Ultimo GP in terra europea per questo 2026, prima di una serie di ben nove GP in giro per il mondo, e si finisce con un tracciato inedito, una scommessa per gli organizzatori e per chi ci girerà in pista.

Si tratta del Gp di Spagna sul circuito, definito non cittadino ma un “tracciato in città”, chiamato Madring, ricavato all’interno dell’area della fiera di Madrid.

Un tracciato con 22 curve e che secondo gli organizzatori dovrebbe sposarsi bene con le esigenze di queste nuove F1 così affamate di energia. Sul layout non mi esprimo, a prima vista sembra una pista come tanti “Tilkodromi” che l’hanno preceduta: tanto fumo, poco arrosto. Ma se è vero che è stata progettata anche per venire incontro alle esigenze tecniche di queste nuove PU potrebbe anche assicurare un certo spettacolo.

Il clou della pista è la curva Monumental, ovvero curva 12, una enorme u-turn di mezzo chilometro con una pendenza del 24%. Servirà tanto grip e molto studio per capire come affrontarla, guadagnare tempo e non distruggere le gomme passaggio dopo passaggio, Vedremo se si tratterà di un valore aggiunto o un qualcosa che ricorda Fantozzi e la famosa corazzata.

Paving of La Monumental, the Madring’s most iconic corner. Image supplied by MADRING

Circuito semipermanente che è destinato a diventare presenza fissa nel mondiale e che già nel prossimo anno potrebbe subire qualche modifica, speriamo che il weekend di gara ripaghi lo sforzo fatto.

SI arriva a Madrid con un mondiale che ha preso una direzione chiara che difficilmente cambierà rotta: quella di Antonelli e della Mercedes.  Ormai siamo arrivati al punto in cui non ci si chiede se ma quando. Mentre per il costruttori le cose erano già ampiamente preventivabili, diverso è il discorso per il campionato piloti.

Considerando la stagione 2025 poco più che mediocre, in pochi avrebbero previsto il dominio del giovane bolognese sul più quotato ed esperto compagno di squadra. Dall’alto delle sue 7 vittorie e di un vantaggio in classifica di 66 punti su Russell la situazione è piuttosto rosea per l’italiano.

Il dato più rassicurante comunque è la continuità con cui Antonelli riesce sempre ad essere più performante del compagno di squadra, un trend che non è stato scalfito anche quando Kimi ha dovuto cedere il passo per noie meccaniche. Russell semplicemente non sembra averne per eguagliare la velocità e costanza di Antonelli.

Dei piloti Ferrari meglio tacere dopo Monza, trattandosi sempre di una guerra tra poveri o meglio di una prelazione sulla leadership per la prossima stagione. Vitale per loro, ben poco per chi guarda a casa.

E quì concludo aggiungendo una piccola riflessione personale.

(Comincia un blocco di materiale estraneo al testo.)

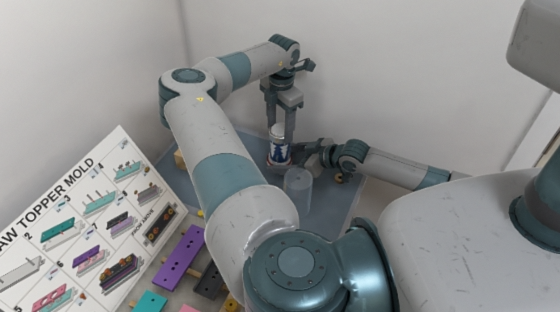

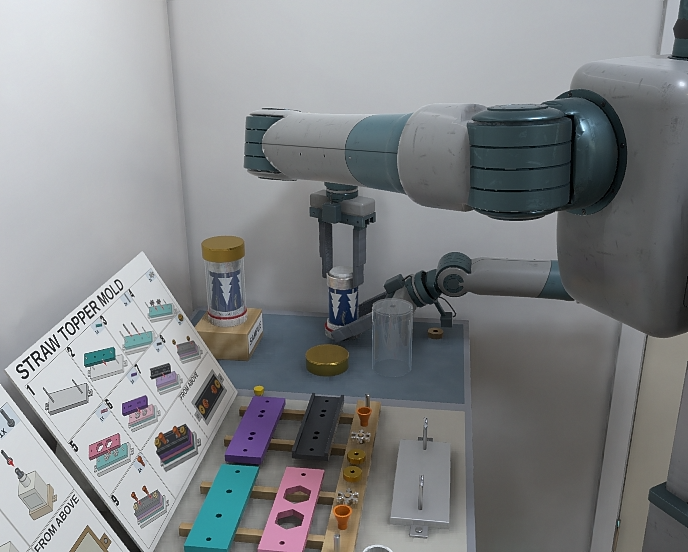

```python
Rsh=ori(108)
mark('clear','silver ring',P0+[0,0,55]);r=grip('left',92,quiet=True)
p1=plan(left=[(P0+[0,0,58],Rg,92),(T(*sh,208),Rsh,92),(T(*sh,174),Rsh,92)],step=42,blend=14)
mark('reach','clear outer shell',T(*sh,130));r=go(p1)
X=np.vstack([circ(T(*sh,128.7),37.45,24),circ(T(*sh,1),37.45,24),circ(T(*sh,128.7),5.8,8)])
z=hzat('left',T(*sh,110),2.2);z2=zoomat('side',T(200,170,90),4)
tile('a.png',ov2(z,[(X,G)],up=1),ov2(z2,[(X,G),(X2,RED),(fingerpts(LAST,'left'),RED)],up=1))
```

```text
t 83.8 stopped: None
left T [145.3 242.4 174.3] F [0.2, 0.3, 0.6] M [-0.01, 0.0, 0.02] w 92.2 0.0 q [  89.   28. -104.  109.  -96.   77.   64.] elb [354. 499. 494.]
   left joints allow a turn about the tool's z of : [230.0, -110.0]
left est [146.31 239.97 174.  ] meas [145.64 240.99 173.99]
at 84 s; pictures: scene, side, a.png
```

Mi è capitato per la prima volta in questo 2026 di vedere un Gp dall’inizio alla fine , il Gp d’Italia a Monza. Al netto delle tragicomiche vicende Ferrari, è stato per quanto mi riguarda il Gp più brutto che mi sia mai capitato di vedere. Meno divertente anche dei Gp in cui i Mercedes facevano doppietta con decine di secondi su tutti.

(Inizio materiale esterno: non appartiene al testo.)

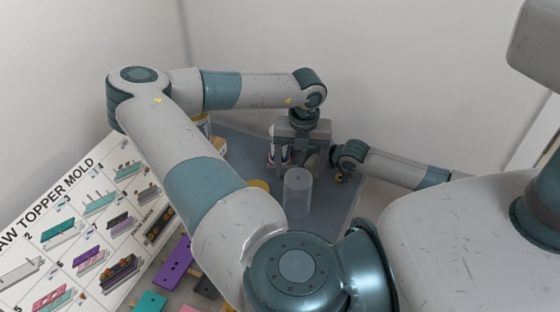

Vedere quei sorpassi e controsorpassi in rettilineo come se si gareggiasse con monoposto di classe differente è stato mortificante da vedere, mi chiedo come facciano a parlare di spettacolo.

Poi , per carità, onore ad Antonelli che a parità di monoposto surclassa il suo team mate e tutta la griglia di piloti, ma parlare di rimonta storica è un’offesa alla storia di uno sport che una volta era glorioso. E mi dispiace ancora per il bolognese ma paragonare quello che fa a quello che è stato fatto anche solo una decina di anni fa è aberrante, figuriamoci i paragoni con Senna, Schumi e quant’altro.

Mi è capitato di recente di vedere degli spezzoni di gara e qualifica dei primi anni 2000. Sono rimasto sconvolto da quanto selvagge erano quelle monoposto e quante correzioni richiedevano, abituato ad anni di F1 addomesticate mi ero dimenticato cosa guardavo all’epoca. Queste al confronto sembrano delle F2 ad essere buoni.

Quindi, con buona pace di Antonelli e quant’altro, non so se sia un campione o meno, ma, al momento non c’azzecca niente con i mammasantissima che l’hanno preceduto. E mi dispiace perchè magari appartiene a quel cesto lì ma questa F1 appiattisce tutto ed [ di un livello nettamente inferiore rispetto agli anni d’oro.

immagine da diretta.it

Onore a Kimi e ad un pilota italiano finalmente protagonista dopo tanto tempo, ma la F1 è un’altra roba, proprio un altro mondo. E un grazie a Toto Wolff, che ha dato fiducia ad un 18enne che all’esordio nel 2025 a Monza l’ha messa malamente a muro alla Parabolica. E oggi si ritrova il pilota su cui puntare per il prossimo decennio.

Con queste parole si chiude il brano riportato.